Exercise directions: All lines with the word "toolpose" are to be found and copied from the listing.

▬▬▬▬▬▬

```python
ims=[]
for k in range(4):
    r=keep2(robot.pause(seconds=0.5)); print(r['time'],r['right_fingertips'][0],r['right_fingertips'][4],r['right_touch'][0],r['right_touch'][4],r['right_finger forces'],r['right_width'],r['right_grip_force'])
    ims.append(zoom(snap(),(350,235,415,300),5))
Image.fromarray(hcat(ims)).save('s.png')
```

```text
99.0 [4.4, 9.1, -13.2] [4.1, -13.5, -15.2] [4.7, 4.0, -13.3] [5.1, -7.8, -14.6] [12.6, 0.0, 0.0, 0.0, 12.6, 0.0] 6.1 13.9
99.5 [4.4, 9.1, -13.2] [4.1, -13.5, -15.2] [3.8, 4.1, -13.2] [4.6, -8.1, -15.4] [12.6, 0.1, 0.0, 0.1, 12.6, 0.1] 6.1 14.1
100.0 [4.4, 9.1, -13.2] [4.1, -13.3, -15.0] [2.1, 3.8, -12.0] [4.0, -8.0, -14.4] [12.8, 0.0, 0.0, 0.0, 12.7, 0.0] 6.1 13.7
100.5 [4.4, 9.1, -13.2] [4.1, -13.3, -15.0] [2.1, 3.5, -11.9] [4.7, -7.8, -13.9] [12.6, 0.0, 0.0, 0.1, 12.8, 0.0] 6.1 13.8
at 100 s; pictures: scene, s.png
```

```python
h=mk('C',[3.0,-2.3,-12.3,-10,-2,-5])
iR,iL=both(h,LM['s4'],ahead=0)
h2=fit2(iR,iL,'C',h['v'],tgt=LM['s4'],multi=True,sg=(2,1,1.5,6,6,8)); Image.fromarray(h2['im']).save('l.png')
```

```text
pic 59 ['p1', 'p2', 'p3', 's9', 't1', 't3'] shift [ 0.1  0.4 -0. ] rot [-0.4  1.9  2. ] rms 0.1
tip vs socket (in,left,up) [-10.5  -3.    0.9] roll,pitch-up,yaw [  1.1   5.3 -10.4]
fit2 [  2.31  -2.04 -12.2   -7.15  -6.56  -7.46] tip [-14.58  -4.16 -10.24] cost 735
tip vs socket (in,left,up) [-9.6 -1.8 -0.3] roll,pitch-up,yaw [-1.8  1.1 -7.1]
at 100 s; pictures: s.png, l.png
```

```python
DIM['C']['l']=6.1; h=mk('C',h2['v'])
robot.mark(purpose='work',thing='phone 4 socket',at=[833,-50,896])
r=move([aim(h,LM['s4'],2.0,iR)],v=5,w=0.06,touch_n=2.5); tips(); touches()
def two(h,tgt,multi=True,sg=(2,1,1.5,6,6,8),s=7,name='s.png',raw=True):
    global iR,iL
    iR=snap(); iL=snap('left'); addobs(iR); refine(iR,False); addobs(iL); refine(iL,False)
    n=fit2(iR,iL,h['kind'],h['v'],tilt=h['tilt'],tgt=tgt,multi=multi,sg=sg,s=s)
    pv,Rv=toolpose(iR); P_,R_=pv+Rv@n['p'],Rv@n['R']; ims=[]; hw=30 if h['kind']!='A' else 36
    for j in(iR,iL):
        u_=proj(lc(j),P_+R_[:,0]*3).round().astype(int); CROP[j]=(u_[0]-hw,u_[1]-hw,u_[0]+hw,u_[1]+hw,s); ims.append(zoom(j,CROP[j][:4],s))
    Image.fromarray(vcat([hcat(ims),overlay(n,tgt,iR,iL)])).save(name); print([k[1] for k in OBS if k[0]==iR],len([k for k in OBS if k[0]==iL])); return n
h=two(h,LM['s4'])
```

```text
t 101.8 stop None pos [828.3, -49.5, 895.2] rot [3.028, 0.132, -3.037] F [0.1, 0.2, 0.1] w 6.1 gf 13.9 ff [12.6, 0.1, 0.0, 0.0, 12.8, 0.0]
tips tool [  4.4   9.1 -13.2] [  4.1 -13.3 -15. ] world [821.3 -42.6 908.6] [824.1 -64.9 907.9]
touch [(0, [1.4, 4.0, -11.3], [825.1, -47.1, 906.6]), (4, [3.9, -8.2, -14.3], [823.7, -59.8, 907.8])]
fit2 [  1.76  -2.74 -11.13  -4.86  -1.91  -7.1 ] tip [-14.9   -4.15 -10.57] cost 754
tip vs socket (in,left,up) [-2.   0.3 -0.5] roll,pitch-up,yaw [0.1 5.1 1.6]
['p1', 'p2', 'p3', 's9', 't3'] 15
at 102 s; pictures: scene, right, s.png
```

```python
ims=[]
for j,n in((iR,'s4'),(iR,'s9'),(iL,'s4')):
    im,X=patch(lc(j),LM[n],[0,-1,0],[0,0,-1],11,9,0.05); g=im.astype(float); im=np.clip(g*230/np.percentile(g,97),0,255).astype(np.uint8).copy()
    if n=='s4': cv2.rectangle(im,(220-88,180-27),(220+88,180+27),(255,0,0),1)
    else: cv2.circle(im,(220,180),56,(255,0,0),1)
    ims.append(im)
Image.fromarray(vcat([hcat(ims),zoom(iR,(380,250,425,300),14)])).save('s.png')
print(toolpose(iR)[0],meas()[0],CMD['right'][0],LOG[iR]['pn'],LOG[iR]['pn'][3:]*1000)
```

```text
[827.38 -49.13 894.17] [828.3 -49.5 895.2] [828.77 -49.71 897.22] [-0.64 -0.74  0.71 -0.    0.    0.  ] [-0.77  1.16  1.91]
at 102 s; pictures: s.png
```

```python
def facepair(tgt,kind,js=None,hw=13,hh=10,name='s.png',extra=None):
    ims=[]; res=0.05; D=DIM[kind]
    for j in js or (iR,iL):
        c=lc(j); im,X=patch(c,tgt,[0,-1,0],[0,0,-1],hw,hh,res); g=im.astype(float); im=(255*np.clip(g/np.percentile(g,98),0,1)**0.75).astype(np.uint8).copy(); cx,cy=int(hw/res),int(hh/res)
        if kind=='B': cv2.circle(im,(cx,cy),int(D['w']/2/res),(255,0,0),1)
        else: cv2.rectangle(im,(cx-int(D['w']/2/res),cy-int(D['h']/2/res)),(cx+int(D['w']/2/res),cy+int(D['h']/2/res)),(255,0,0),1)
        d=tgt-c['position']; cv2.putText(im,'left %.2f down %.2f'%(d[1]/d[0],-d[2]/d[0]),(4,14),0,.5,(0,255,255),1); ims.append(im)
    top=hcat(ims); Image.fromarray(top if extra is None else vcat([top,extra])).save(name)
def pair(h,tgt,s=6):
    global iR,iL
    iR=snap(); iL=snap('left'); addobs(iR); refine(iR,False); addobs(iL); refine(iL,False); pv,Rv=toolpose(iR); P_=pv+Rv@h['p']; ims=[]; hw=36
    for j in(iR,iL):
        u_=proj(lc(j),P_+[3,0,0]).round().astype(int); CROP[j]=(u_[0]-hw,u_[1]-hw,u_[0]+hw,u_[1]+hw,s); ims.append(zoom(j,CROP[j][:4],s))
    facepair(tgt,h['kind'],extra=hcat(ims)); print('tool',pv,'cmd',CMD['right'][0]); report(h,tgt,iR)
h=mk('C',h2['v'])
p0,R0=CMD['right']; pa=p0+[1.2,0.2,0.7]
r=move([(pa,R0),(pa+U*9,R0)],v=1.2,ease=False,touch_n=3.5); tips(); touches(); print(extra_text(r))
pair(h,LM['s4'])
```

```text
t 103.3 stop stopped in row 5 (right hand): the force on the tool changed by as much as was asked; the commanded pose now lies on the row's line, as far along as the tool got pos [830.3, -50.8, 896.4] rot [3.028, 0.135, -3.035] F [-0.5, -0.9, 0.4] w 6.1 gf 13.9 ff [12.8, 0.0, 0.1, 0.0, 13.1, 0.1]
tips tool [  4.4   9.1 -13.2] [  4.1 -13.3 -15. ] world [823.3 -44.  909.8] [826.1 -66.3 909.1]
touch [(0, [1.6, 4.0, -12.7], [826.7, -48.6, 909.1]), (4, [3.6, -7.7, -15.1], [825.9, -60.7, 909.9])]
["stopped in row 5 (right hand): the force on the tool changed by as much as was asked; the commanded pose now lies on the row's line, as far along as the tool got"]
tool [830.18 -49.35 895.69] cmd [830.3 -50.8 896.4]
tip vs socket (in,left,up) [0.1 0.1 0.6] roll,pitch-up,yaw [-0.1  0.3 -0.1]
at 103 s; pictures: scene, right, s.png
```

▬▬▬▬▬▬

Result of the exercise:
    pv,Rv=toolpose(iR); P_,R_=pv+Rv@n['p'],Rv@n['R']; ims=[]; hw=30 if h['kind']!='A' else 36
print(toolpose(iR)[0],meas()[0],CMD['right'][0],LOG[iR]['pn'],LOG[iR]['pn'][3:]*1000)
    iR=snap(); iL=snap('left'); addobs(iR); refine(iR,False); addobs(iL); refine(iL,False); pv,Rv=toolpose(iR); P_=pv+Rv@h['p']; ims=[]; hw=36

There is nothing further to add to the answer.